Rebuilding Toward Grand Prix

For the next five years, they rode, and Faith taught at different facilities. Soon, however, they’ll begin construction on a new barn not far from their current home in Orange County. Eric is overseeing construction permits, planning for their new barn and helping Faith around the barn while she balances teaching her students with training with participating in the USDF L Program, her first step in becoming a judge.

“Now, I don’t do anything except ride horses,” he said. “I wake up, have breakfast, go to the farm and spend all day there, then come home and go to bed.”
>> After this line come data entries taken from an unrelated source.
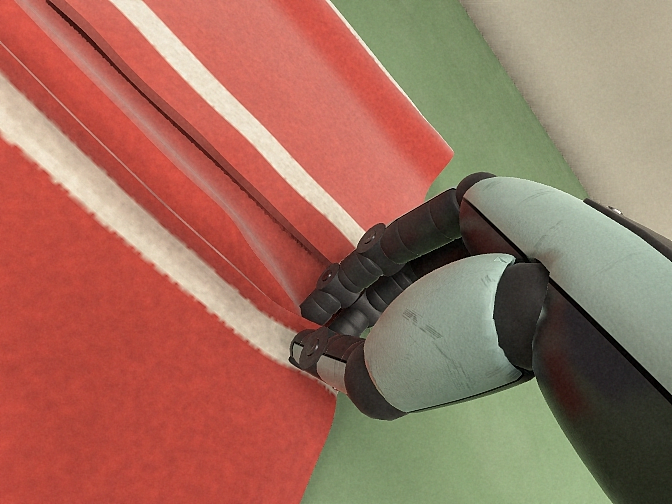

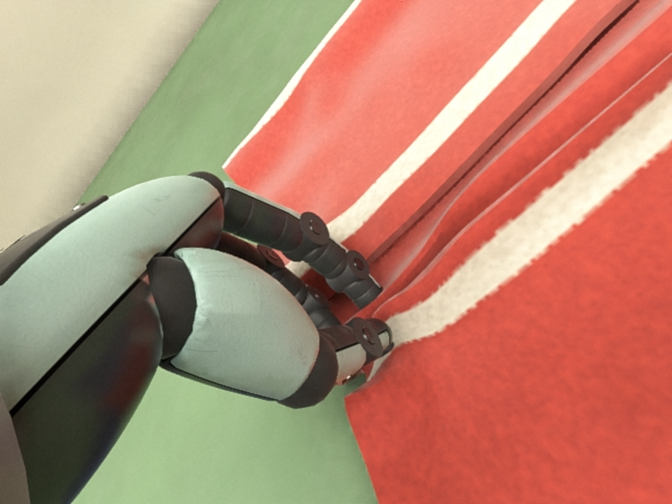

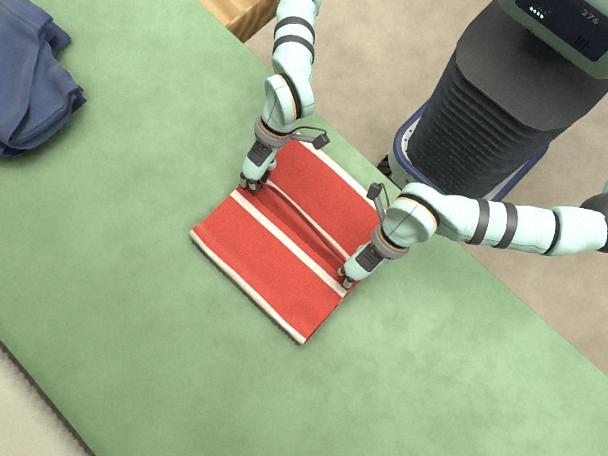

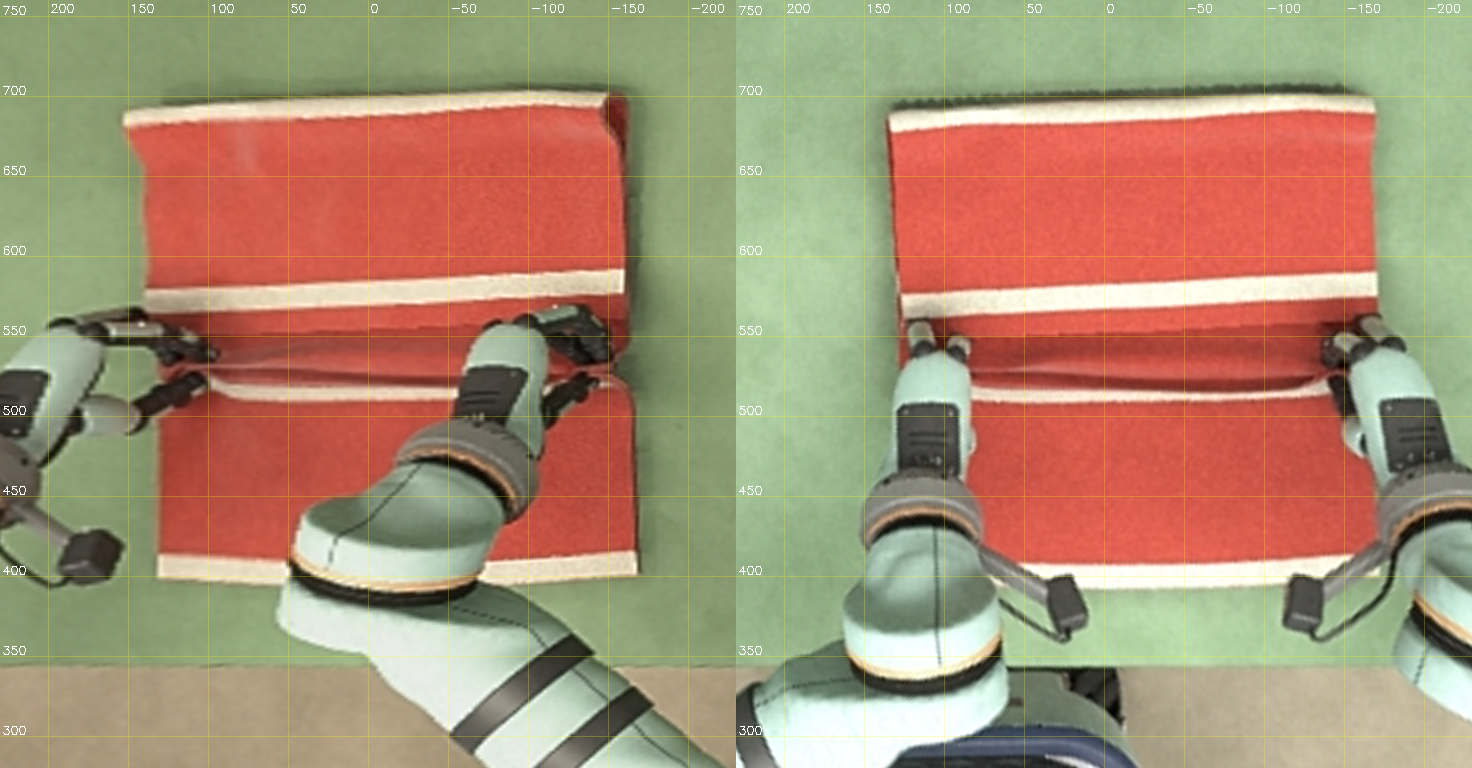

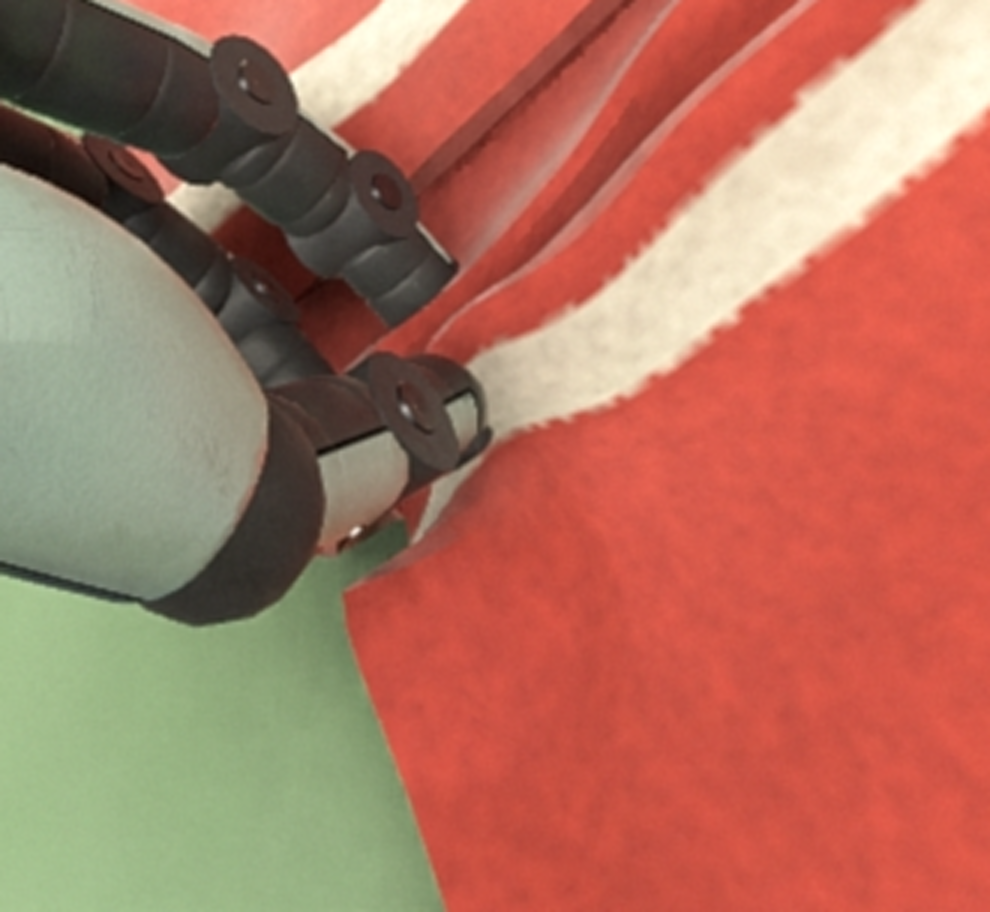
Eric previously gained small tour experience on the couple’s homebred Remise (Riverman—Senzanome, Meistersinger), grandson to a Trakehner mare the two had started their small breeding program with in the mid-1990s. In 2020, they earned the California Dressage Society’s Horse of the Year award for the Intermediaire I adult amateur division, with a 66.02%. While Remise is now 18 and semi-retired, Eric also has Carlos Ramirez, a horse the couple imported just before the fire, with whom he hopes to make his Grand Prix debut later this year.

Eric Grimm_Remise_2007

Eric rode Remise, then a 3-year-old stallion, in his first show under saddle at Hansen Dam Horse Park (California) in 2007 and continued showing him over the years through Intermediaire. Photo Courtesy Of Faith Grimm

Eric jokingly says he stole “Carlos,” a 15-year-old Hanoverian gelding (Cardenio—Ronja Ramirez), from his wife. The couple purchased the gelding in the Netherlands in 2016, to be Faith’s first high-level competition horse with the goal of achieving Grand Prix together. A serendipitous property sale had provided a windfall that allowed Faith and Eric to purchase such a horse after years of breeding and bringing along their own youngsters.

“We’d bred some horses over the years that were super nice, and I rode clients’ horses and stuff, but we never really had a horse where we could say, ‘OK, here’s your shot,’ ” Faith said.

But over time it became clear that Carlos was a better match for Eric.

“We showed, and we were getting 70 percents in Intermediaire 1,” Faith said of her three years riding Carlos before Eric took the reins in 2020. “But he was a bit of a difficult horse for me to ride. Then we sold our property and made money on it. We had been sharing Carlos, and Carlos was much happier with Eric. We found out that he’d been started by a man and spent most of his life in training with a man. We were successful, but once Eric started riding, he was much happier with Eric.”

Faith was able to purchase a new upper-level horse, Don Juan, a 14-year-old Dutch Warmblood (Vivaldi—Ferlia), in 2021, with whom she has started competing in Intermediaire II, while Eric campaigns Carlos. Last year, Eric placed second in the CDS Annual Championship Show adult amateur Intermediaire I with a score of 64.11%. And more recently, Eric and Carlos took first place in the adult amateur Prix St. Georges at the Dressage At Southern California Equestrian Center Horse Show in April, scoring 66.91%.

And while there are some qualities from a life in the military that carry over to success in the dressage ring—namely, Eric said, the precision and exactitude required to be a skilled artillery officer and a skilled dressage rider—there are some things that horses and marriage alone have taught and are still teaching him: patience, in particular.

“Our marriage survived the Army, it survived the deployment to Afghanistan and multiple training missions around the world, and now [with Faith] being in my coach,” he said. “I’m not very patient normally—I wasn’t very patient in the military—but you learn patience with a horse.”